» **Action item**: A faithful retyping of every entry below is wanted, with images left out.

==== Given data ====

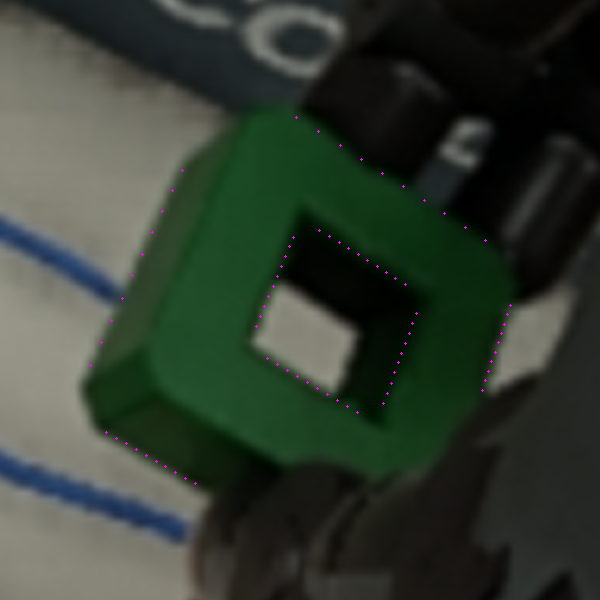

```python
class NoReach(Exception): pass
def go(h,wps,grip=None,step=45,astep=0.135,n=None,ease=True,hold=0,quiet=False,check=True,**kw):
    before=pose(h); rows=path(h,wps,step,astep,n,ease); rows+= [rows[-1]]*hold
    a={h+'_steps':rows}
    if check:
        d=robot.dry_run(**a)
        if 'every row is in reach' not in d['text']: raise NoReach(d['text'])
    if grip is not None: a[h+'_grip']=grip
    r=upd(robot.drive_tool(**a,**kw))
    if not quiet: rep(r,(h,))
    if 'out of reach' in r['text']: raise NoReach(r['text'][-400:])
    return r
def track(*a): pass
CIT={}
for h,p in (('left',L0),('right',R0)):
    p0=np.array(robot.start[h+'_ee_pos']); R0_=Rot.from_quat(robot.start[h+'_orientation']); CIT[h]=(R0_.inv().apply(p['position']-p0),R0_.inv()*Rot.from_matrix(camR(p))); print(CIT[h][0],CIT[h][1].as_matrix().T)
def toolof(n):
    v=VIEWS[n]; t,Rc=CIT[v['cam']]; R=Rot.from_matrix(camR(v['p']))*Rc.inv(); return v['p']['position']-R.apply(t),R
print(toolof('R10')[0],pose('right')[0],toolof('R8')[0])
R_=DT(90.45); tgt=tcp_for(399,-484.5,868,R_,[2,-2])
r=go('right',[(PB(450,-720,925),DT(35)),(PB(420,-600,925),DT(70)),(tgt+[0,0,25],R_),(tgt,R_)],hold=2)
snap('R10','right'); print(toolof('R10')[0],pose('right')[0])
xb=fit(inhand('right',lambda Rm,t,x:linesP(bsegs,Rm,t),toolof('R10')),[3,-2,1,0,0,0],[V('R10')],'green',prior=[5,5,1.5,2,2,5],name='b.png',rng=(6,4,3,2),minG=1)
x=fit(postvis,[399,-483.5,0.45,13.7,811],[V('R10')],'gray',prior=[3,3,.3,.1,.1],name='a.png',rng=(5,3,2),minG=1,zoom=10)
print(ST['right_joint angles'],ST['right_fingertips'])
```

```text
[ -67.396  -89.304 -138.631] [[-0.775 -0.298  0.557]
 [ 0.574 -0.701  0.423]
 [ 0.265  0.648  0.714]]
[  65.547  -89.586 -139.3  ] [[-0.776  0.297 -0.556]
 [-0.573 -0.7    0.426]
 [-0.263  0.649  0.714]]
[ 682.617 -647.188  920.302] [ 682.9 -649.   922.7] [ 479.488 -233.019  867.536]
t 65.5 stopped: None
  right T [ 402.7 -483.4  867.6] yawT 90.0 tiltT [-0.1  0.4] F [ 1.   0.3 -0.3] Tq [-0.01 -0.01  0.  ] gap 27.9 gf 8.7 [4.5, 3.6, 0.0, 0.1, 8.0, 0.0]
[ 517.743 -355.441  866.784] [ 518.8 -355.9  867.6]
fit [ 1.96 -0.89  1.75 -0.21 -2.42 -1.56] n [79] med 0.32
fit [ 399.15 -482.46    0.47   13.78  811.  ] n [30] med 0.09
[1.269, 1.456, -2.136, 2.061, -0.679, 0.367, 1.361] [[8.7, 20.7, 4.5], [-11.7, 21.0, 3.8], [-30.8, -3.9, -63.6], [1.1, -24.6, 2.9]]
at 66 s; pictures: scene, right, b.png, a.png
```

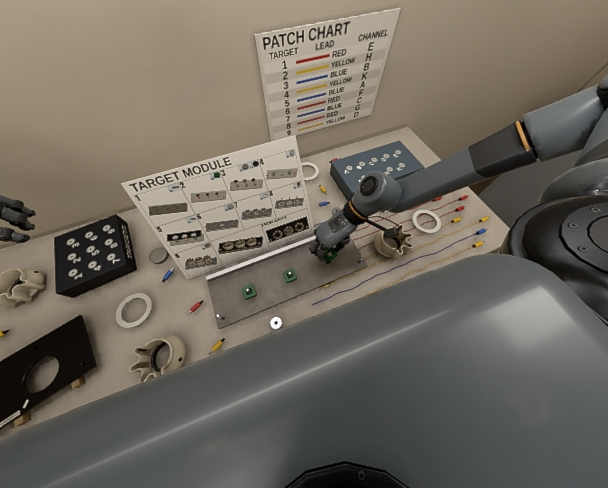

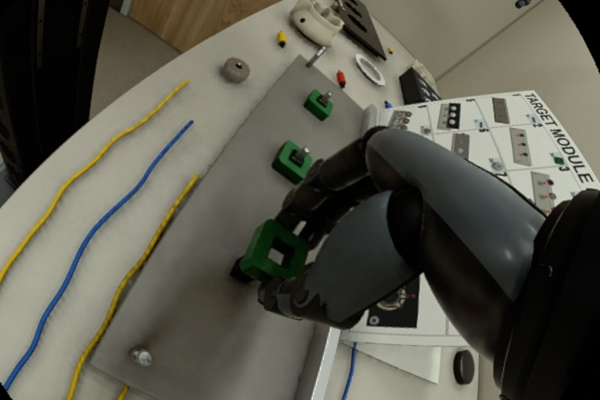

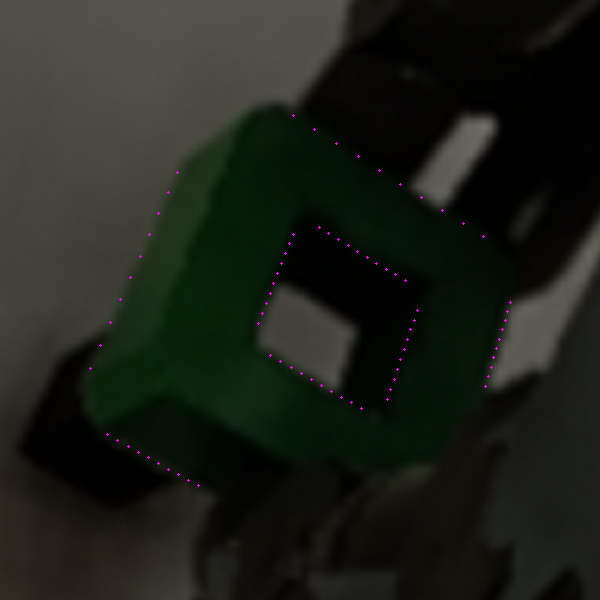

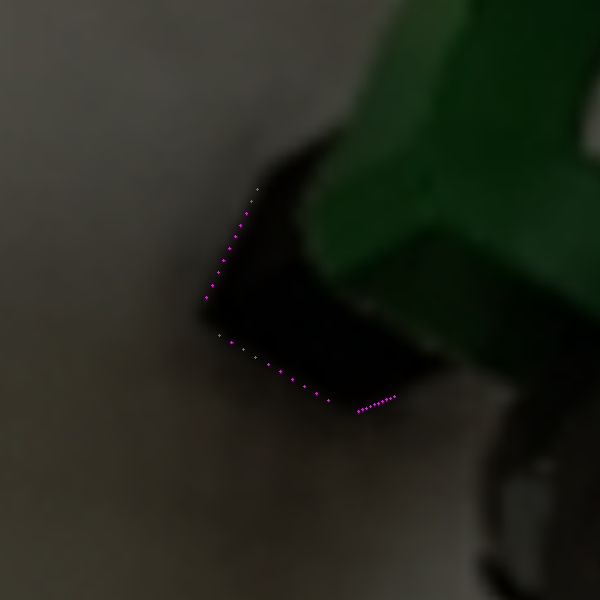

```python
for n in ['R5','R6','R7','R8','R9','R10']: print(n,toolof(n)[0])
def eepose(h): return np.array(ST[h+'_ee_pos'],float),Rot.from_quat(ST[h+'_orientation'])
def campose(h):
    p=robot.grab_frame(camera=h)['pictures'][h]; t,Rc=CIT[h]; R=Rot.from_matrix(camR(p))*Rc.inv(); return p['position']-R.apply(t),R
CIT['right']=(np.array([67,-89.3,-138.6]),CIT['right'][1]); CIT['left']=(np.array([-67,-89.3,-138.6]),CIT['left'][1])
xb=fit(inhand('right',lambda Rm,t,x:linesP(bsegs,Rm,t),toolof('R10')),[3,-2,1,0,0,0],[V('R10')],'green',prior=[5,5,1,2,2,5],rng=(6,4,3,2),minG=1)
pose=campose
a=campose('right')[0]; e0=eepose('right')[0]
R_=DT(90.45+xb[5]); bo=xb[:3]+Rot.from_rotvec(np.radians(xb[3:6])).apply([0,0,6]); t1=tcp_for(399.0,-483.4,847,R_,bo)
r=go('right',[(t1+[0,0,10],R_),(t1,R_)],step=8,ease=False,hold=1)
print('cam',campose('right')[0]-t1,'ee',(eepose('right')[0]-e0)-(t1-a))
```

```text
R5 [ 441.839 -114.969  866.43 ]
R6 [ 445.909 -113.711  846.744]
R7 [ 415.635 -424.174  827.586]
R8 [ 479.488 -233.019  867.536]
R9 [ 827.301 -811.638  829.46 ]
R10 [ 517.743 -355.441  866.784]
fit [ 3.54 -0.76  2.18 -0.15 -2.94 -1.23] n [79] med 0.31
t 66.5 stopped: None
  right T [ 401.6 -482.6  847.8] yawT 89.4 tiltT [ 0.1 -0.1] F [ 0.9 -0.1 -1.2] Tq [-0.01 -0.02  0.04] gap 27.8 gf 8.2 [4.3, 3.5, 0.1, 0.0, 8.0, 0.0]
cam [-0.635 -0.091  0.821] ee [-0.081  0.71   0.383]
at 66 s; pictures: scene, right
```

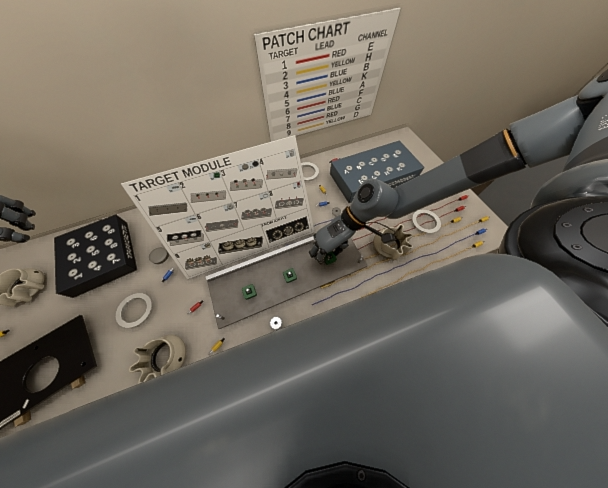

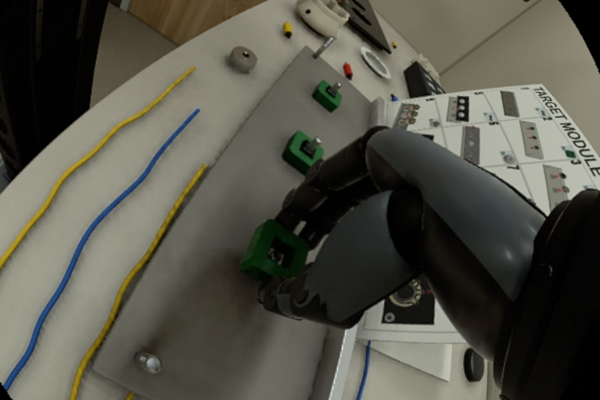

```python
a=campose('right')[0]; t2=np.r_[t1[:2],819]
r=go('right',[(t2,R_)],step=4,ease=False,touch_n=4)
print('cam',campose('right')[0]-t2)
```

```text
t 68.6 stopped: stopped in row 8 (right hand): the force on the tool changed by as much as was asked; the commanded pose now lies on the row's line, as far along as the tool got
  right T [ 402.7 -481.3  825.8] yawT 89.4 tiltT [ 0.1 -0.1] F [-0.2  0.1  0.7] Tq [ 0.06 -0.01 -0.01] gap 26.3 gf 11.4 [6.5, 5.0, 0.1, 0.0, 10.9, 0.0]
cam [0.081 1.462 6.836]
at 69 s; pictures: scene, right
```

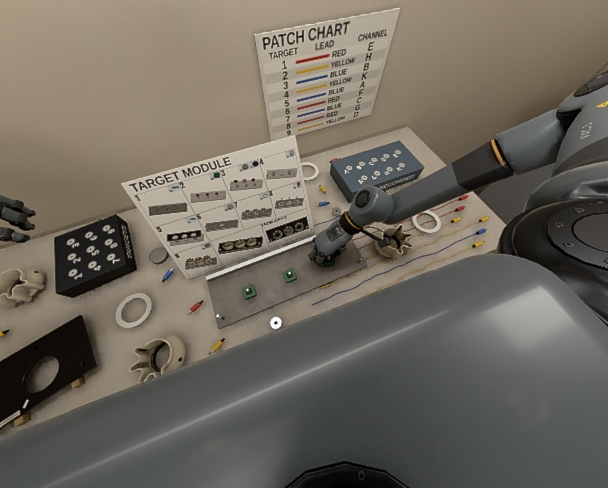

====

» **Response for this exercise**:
```python
class NoReach(Exception): pass
def go(h,wps,grip=None,step=45,astep=0.135,n=None,ease=True,hold=0,quiet=False,check=True,**kw):
    before=pose(h); rows=path(h,wps,step,astep,n,ease); rows+= [rows[-1]]*hold
    a={h+'_steps':rows}
    if check:
        d=robot.dry_run(**a)
        if 'every row is in reach' not in d['text']: raise NoReach(d['text'])
    if grip is not None: a[h+'_grip']=grip
    r=upd(robot.drive_tool(**a,**kw))
    if not quiet: rep(r,(h,))
    if 'out of reach' in r['text']: raise NoReach(r['text'][-400:])
    return r
def track(*a): pass
CIT={}
for h,p in (('left',L0),('right',R0)):
    p0=np.array(robot.start[h+'_ee_pos']); R0_=Rot.from_quat(robot.start[h+'_orientation']); CIT[h]=(R0_.inv().apply(p['position']-p0),R0_.inv()*Rot.from_matrix(camR(p))); print(CIT[h][0],CIT[h][1].as_matrix().T)
def toolof(n):
    v=VIEWS[n]; t,Rc=CIT[v['cam']]; R=Rot.from_matrix(camR(v['p']))*Rc.inv(); return v['p']['position']-R.apply(t),R
print(toolof('R10')[0],pose('right')[0],toolof('R8')[0])
R_=DT(90.45); tgt=tcp_for(399,-484.5,868,R_,[2,-2])
r=go('right',[(PB(450,-720,925),DT(35)),(PB(420,-600,925),DT(70)),(tgt+[0,0,25],R_),(tgt,R_)],hold=2)
snap('R10','right'); print(toolof('R10')[0],pose('right')[0])
xb=fit(inhand('right',lambda Rm,t,x:linesP(bsegs,Rm,t),toolof('R10')),[3,-2,1,0,0,0],[V('R10')],'green',prior=[5,5,1.5,2,2,5],name='b.png',rng=(6,4,3,2),minG=1)
x=fit(postvis,[399,-483.5,0.45,13.7,811],[V('R10')],'gray',prior=[3,3,.3,.1,.1],name='a.png',rng=(5,3,2),minG=1,zoom=10)
print(ST['right_joint angles'],ST['right_fingertips'])
```

```text
[ -67.396  -89.304 -138.631] [[-0.775 -0.298  0.557]
 [ 0.574 -0.701  0.423]
 [ 0.265  0.648  0.714]]
[  65.547  -89.586 -139.3  ] [[-0.776  0.297 -0.556]
 [-0.573 -0.7    0.426]
 [-0.263  0.649  0.714]]
[ 682.617 -647.188  920.302] [ 682.9 -649.   922.7] [ 479.488 -233.019  867.536]
t 65.5 stopped: None
  right T [ 402.7 -483.4  867.6] yawT 90.0 tiltT [-0.1  0.4] F [ 1.   0.3 -0.3] Tq [-0.01 -0.01  0.  ] gap 27.9 gf 8.7 [4.5, 3.6, 0.0, 0.1, 8.0, 0.0]
[ 517.743 -355.441  866.784] [ 518.8 -355.9  867.6]
fit [ 1.96 -0.89  1.75 -0.21 -2.42 -1.56] n [79] med 0.32
fit [ 399.15 -482.46    0.47   13.78  811.  ] n [30] med 0.09
[1.269, 1.456, -2.136, 2.061, -0.679, 0.367, 1.361] [[8.7, 20.7, 4.5], [-11.7, 21.0, 3.8], [-30.8, -3.9, -63.6], [1.1, -24.6, 2.9]]
at 66 s; pictures: scene, right, b.png, a.png
```





```python
for n in ['R5','R6','R7','R8','R9','R10']: print(n,toolof(n)[0])
def eepose(h): return np.array(ST[h+'_ee_pos'],float),Rot.from_quat(ST[h+'_orientation'])
def campose(h):
    p=robot.grab_frame(camera=h)['pictures'][h]; t,Rc=CIT[h]; R=Rot.from_matrix(camR(p))*Rc.inv(); return p['position']-R.apply(t),R
CIT['right']=(np.array([67,-89.3,-138.6]),CIT['right'][1]); CIT['left']=(np.array([-67,-89.3,-138.6]),CIT['left'][1])
xb=fit(inhand('right',lambda Rm,t,x:linesP(bsegs,Rm,t),toolof('R10')),[3,-2,1,0,0,0],[V('R10')],'green',prior=[5,5,1,2,2,5],rng=(6,4,3,2),minG=1)
pose=campose
a=campose('right')[0]; e0=eepose('right')[0]
R_=DT(90.45+xb[5]); bo=xb[:3]+Rot.from_rotvec(np.radians(xb[3:6])).apply([0,0,6]); t1=tcp_for(399.0,-483.4,847,R_,bo)
r=go('right',[(t1+[0,0,10],R_),(t1,R_)],step=8,ease=False,hold=1)
print('cam',campose('right')[0]-t1,'ee',(eepose('right')[0]-e0)-(t1-a))
```

```text
R5 [ 441.839 -114.969  866.43 ]
R6 [ 445.909 -113.711  846.744]
R7 [ 415.635 -424.174  827.586]
R8 [ 479.488 -233.019  867.536]
R9 [ 827.301 -811.638  829.46 ]
R10 [ 517.743 -355.441  866.784]
fit [ 3.54 -0.76  2.18 -0.15 -2.94 -1.23] n [79] med 0.31
t 66.5 stopped: None
  right T [ 401.6 -482.6  847.8] yawT 89.4 tiltT [ 0.1 -0.1] F [ 0.9 -0.1 -1.2] Tq [-0.01 -0.02  0.04] gap 27.8 gf 8.2 [4.3, 3.5, 0.1, 0.0, 8.0, 0.0]
cam [-0.635 -0.091  0.821] ee [-0.081  0.71   0.383]
at 66 s; pictures: scene, right
```



```python
a=campose('right')[0]; t2=np.r_[t1[:2],819]
r=go('right',[(t2,R_)],step=4,ease=False,touch_n=4)
print('cam',campose('right')[0]-t2)
```

```text
t 68.6 stopped: stopped in row 8 (right hand): the force on the tool changed by as much as was asked; the commanded pose now lies on the row's line, as far along as the tool got
  right T [ 402.7 -481.3  825.8] yawT 89.4 tiltT [ 0.1 -0.1] F [-0.2  0.1  0.7] Tq [ 0.06 -0.01 -0.01] gap 26.3 gf 11.4 [6.5, 5.0, 0.1, 0.0, 10.9, 0.0]
cam [0.081 1.462 6.836]
at 69 s; pictures: scene, right
```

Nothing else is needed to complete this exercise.